“Building Power: Hope Is a Verb”
with Zrinka Bralo
Featuring Zinka Bralo, the Chief Executive Officer for Migrants Organise, London. A refugee, a journalist who worked with leading war correspondents during the siege of Sarajevo in the 90s, founder of ‘Women on the Move Awards’, and winner of the 2011 Voices of Courage Award by the Women’s Refugee Commission in New York. As the commissioner of the Independent Asylum Commission, Zrinka successfully negotiated the end of immigration detention of children in the UK in 2010.
In this episode, we talk about Zrinka’s innovative model of combining organizing and campaigning for systemic change with community-based, grassroots access to justice in form of support for people affected by the U.K.’s hostile environment immigration policy.

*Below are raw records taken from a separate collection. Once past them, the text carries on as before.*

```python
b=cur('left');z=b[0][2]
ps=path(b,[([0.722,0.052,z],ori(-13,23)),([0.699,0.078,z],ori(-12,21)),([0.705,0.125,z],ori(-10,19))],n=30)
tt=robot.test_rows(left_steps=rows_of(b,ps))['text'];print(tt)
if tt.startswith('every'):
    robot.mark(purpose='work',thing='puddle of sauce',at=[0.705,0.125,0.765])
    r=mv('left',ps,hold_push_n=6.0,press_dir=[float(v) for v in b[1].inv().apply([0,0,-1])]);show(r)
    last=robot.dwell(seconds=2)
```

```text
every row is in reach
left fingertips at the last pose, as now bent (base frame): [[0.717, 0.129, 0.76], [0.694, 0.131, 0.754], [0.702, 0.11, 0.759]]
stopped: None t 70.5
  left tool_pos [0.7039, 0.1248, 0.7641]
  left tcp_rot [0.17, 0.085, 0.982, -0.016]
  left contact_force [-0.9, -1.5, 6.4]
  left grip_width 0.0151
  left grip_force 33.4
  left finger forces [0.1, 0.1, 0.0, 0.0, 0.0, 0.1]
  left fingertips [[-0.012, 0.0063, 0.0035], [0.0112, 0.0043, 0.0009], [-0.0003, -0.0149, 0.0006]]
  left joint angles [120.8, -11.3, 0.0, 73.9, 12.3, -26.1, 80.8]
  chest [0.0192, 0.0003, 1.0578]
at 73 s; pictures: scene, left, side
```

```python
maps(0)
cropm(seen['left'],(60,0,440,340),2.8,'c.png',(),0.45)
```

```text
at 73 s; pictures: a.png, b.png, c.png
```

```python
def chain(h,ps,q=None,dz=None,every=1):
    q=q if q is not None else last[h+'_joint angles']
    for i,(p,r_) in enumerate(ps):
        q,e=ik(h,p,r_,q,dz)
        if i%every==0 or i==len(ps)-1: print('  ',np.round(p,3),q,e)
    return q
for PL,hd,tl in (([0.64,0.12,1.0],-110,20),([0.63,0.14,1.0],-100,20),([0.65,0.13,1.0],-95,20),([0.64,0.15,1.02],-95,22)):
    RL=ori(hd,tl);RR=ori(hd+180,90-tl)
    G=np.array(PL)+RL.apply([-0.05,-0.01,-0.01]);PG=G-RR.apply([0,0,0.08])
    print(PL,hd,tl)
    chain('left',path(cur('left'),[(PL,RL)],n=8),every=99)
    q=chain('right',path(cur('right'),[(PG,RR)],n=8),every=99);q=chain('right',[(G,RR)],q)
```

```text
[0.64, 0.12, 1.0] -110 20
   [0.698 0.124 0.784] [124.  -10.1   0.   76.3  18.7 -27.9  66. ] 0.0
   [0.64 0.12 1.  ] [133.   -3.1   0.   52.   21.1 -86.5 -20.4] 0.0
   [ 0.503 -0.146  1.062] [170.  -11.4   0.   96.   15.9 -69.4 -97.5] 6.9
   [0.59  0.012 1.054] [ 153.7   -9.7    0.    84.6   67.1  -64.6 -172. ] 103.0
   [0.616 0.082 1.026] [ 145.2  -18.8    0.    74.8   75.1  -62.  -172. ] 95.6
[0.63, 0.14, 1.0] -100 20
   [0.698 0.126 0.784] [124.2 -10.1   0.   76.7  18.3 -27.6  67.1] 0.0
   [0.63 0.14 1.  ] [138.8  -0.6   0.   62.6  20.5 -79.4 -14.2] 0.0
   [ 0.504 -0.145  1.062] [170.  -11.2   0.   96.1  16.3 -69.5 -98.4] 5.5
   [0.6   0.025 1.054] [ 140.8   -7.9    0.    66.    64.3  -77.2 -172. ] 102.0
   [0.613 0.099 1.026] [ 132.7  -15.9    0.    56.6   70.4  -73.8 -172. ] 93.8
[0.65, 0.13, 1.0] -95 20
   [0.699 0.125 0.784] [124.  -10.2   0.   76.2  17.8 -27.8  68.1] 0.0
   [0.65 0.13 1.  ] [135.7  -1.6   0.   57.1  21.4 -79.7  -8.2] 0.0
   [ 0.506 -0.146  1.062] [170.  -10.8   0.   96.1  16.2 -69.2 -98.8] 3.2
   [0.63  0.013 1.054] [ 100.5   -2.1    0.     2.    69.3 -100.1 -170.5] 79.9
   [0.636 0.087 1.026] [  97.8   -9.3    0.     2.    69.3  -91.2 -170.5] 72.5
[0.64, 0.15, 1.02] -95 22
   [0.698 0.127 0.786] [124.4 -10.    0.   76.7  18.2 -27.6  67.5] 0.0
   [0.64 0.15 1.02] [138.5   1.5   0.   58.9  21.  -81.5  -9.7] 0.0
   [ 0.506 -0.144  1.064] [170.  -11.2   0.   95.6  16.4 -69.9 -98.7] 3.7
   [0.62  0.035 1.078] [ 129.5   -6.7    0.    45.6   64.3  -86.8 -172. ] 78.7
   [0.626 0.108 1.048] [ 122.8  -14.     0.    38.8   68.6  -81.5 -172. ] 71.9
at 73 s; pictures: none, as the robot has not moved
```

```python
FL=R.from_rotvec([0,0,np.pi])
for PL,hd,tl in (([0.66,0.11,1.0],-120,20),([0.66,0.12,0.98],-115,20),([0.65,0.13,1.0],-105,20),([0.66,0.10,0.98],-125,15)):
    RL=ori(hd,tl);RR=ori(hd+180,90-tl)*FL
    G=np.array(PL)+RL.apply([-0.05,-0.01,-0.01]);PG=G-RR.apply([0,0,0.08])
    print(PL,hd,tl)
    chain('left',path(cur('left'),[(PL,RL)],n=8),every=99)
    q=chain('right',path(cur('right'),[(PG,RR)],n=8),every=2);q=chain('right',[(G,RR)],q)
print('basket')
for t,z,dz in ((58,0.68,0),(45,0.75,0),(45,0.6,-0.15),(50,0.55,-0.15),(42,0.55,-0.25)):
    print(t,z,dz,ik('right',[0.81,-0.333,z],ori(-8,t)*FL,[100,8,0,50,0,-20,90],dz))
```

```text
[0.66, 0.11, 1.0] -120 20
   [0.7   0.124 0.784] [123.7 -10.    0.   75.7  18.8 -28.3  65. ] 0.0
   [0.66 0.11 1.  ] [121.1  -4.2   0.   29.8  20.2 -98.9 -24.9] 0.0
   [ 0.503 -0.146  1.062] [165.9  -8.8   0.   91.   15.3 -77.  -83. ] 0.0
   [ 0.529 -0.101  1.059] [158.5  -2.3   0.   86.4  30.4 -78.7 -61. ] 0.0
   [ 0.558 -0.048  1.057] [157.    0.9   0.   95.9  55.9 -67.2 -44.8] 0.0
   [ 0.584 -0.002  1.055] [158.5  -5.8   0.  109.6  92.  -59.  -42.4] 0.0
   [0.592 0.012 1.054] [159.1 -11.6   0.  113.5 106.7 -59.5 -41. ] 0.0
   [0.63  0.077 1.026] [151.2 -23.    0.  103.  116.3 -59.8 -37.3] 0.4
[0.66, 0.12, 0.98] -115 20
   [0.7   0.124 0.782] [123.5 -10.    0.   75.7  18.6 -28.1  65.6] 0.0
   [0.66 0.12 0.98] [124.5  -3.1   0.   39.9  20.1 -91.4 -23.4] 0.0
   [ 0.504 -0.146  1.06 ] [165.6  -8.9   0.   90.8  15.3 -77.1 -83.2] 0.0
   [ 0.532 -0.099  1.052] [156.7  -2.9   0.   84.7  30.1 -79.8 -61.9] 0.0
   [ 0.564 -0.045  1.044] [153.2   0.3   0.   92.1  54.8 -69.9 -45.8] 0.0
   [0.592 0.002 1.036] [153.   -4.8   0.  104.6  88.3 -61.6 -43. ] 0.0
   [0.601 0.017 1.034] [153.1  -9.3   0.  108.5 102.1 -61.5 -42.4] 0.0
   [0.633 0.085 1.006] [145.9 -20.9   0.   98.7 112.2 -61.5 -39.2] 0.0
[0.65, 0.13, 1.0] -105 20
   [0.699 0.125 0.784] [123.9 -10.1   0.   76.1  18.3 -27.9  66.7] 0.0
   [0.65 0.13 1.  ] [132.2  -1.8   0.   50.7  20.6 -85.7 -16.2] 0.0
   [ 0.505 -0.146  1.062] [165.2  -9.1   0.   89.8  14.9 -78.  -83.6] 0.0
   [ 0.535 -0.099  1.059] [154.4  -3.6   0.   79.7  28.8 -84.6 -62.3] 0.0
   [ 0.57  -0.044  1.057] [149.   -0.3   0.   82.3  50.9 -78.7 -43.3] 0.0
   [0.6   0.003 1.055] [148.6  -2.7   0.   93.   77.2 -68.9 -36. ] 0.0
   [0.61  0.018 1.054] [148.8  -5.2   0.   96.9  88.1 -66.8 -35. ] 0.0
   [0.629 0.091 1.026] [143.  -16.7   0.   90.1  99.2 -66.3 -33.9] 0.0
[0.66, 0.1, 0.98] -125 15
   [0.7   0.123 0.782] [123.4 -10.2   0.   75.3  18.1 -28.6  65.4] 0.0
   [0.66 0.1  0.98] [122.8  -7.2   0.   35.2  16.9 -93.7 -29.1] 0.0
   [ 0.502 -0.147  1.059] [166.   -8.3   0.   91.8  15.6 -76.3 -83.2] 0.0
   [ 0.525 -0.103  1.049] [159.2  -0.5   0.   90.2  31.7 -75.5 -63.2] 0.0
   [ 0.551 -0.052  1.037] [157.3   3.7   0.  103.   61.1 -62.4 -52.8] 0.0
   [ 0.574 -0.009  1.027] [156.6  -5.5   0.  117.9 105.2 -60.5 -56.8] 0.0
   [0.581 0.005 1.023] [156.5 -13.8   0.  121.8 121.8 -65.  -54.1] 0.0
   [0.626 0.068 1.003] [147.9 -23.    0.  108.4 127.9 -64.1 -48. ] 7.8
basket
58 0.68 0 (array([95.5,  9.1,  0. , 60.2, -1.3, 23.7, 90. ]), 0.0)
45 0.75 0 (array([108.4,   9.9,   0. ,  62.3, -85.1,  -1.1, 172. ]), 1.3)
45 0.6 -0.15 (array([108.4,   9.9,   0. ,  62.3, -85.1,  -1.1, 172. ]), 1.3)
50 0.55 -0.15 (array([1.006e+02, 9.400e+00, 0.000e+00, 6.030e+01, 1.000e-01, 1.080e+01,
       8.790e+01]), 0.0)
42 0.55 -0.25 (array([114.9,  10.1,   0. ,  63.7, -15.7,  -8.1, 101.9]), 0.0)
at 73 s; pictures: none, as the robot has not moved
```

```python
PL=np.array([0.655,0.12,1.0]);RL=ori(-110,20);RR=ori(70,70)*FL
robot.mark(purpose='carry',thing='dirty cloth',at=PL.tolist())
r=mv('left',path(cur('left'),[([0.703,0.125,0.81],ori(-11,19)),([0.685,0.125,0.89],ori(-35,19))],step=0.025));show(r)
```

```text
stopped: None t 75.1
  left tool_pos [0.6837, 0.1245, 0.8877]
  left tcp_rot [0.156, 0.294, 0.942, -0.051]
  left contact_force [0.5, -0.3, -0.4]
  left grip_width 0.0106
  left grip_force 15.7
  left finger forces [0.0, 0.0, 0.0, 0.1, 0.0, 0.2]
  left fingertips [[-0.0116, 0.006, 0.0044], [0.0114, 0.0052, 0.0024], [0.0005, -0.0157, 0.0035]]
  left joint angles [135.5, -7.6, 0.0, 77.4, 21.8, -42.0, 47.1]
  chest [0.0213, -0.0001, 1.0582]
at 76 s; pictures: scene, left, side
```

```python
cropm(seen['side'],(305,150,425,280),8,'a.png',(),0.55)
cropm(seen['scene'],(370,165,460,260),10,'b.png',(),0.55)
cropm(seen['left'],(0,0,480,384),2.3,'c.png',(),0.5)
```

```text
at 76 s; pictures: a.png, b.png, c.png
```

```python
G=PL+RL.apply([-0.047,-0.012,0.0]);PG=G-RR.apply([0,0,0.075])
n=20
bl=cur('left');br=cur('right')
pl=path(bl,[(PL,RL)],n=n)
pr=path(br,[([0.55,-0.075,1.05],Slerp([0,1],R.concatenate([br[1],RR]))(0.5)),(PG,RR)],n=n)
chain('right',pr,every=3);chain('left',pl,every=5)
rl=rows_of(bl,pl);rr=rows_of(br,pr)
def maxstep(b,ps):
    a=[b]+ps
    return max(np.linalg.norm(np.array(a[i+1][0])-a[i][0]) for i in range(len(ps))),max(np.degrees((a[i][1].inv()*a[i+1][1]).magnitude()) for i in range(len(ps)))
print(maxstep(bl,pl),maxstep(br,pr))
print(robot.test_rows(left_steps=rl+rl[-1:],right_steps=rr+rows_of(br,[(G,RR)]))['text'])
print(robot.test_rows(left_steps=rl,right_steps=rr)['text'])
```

“There is a lot of talk of lived experience. I absolutely hate that expression.”
“Tell me why”
“So, first of all, everybody has got lived experience, whoever is alive has lived experience…but there is also something about reducing people just to that experience, which sort of takes away their agency. They’re framed in a way where they just testify about the oppression that they’re experiencing. And that’s a very reductionist approach. And then they’re sort of trotted around, they share their story, they retraumatize themselves, it’s very exploitative. Even if you prepare people for that, it’s still very exploitative. We tend to say: I don’t want you just to speak from your experience, I want you to speak from the movement. So when you’re wrapping up, what is your one message that you want people to do? What is the legitimacy for the action you’re calling for? And that needs to come from us together, from the community, from the movement.